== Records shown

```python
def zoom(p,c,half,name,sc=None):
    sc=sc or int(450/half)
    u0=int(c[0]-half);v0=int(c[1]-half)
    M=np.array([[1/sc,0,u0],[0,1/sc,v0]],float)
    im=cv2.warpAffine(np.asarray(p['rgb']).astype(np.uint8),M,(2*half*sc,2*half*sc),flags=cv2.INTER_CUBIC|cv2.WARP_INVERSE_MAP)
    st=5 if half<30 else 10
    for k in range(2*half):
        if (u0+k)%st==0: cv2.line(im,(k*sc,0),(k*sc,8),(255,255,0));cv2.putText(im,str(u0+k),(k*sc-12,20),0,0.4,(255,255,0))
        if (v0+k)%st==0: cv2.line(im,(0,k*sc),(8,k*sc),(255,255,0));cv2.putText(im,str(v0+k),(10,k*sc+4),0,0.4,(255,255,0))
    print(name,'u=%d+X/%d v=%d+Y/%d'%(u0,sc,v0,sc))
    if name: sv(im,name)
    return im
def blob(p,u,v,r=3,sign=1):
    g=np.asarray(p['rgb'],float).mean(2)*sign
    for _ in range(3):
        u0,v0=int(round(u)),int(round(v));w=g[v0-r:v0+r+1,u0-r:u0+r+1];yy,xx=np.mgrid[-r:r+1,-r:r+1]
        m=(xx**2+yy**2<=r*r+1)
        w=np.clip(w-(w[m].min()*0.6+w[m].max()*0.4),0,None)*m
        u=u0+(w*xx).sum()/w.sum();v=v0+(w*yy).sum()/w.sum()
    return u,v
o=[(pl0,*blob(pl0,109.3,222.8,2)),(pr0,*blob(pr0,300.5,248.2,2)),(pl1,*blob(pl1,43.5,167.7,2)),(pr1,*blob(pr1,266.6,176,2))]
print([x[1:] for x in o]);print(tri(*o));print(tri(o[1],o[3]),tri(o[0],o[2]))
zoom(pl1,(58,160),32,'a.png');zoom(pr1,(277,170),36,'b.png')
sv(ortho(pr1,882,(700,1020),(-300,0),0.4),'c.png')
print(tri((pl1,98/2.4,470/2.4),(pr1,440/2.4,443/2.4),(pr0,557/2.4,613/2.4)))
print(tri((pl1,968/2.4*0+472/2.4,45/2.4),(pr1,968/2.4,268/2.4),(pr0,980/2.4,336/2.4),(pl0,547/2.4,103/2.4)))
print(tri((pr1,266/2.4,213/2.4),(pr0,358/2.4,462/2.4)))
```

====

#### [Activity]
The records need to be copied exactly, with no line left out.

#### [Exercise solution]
```python
def zoom(p,c,half,name,sc=None):
    sc=sc or int(450/half)
    u0=int(c[0]-half);v0=int(c[1]-half)
    M=np.array([[1/sc,0,u0],[0,1/sc,v0]],float)
    im=cv2.warpAffine(np.asarray(p['rgb']).astype(np.uint8),M,(2*half*sc,2*half*sc),flags=cv2.INTER_CUBIC|cv2.WARP_INVERSE_MAP)
    st=5 if half<30 else 10
    for k in range(2*half):
        if (u0+k)%st==0: cv2.line(im,(k*sc,0),(k*sc,8),(255,255,0));cv2.putText(im,str(u0+k),(k*sc-12,20),0,0.4,(255,255,0))
        if (v0+k)%st==0: cv2.line(im,(0,k*sc),(8,k*sc),(255,255,0));cv2.putText(im,str(v0+k),(10,k*sc+4),0,0.4,(255,255,0))
    print(name,'u=%d+X/%d v=%d+Y/%d'%(u0,sc,v0,sc))
    if name: sv(im,name)
    return im
def blob(p,u,v,r=3,sign=1):
    g=np.asarray(p['rgb'],float).mean(2)*sign
    for _ in range(3):
        u0,v0=int(round(u)),int(round(v));w=g[v0-r:v0+r+1,u0-r:u0+r+1];yy,xx=np.mgrid[-r:r+1,-r:r+1]
        m=(xx**2+yy**2<=r*r+1)
        w=np.clip(w-(w[m].min()*0.6+w[m].max()*0.4),0,None)*m
        u=u0+(w*xx).sum()/w.sum();v=v0+(w*yy).sum()/w.sum()
    return u,v
o=[(pl0,*blob(pl0,109.3,222.8,2)),(pr0,*blob(pr0,300.5,248.2,2)),(pl1,*blob(pl1,43.5,167.7,2)),(pr1,*blob(pr1,266.6,176,2))]
print([x[1:] for x in o]);print(tri(*o));print(tri(o[1],o[3]),tri(o[0],o[2]))
zoom(pl1,(58,160),32,'a.png');zoom(pr1,(277,170),36,'b.png')
sv(ortho(pr1,882,(700,1020),(-300,0),0.4),'c.png')
print(tri((pl1,98/2.4,470/2.4),(pr1,440/2.4,443/2.4),(pr0,557/2.4,613/2.4)))
print(tri((pl1,968/2.4*0+472/2.4,45/2.4),(pr1,968/2.4,268/2.4),(pr0,980/2.4,336/2.4),(pl0,547/2.4,103/2.4)))
print(tri((pr1,266/2.4,213/2.4),(pr0,358/2.4,462/2.4)))
```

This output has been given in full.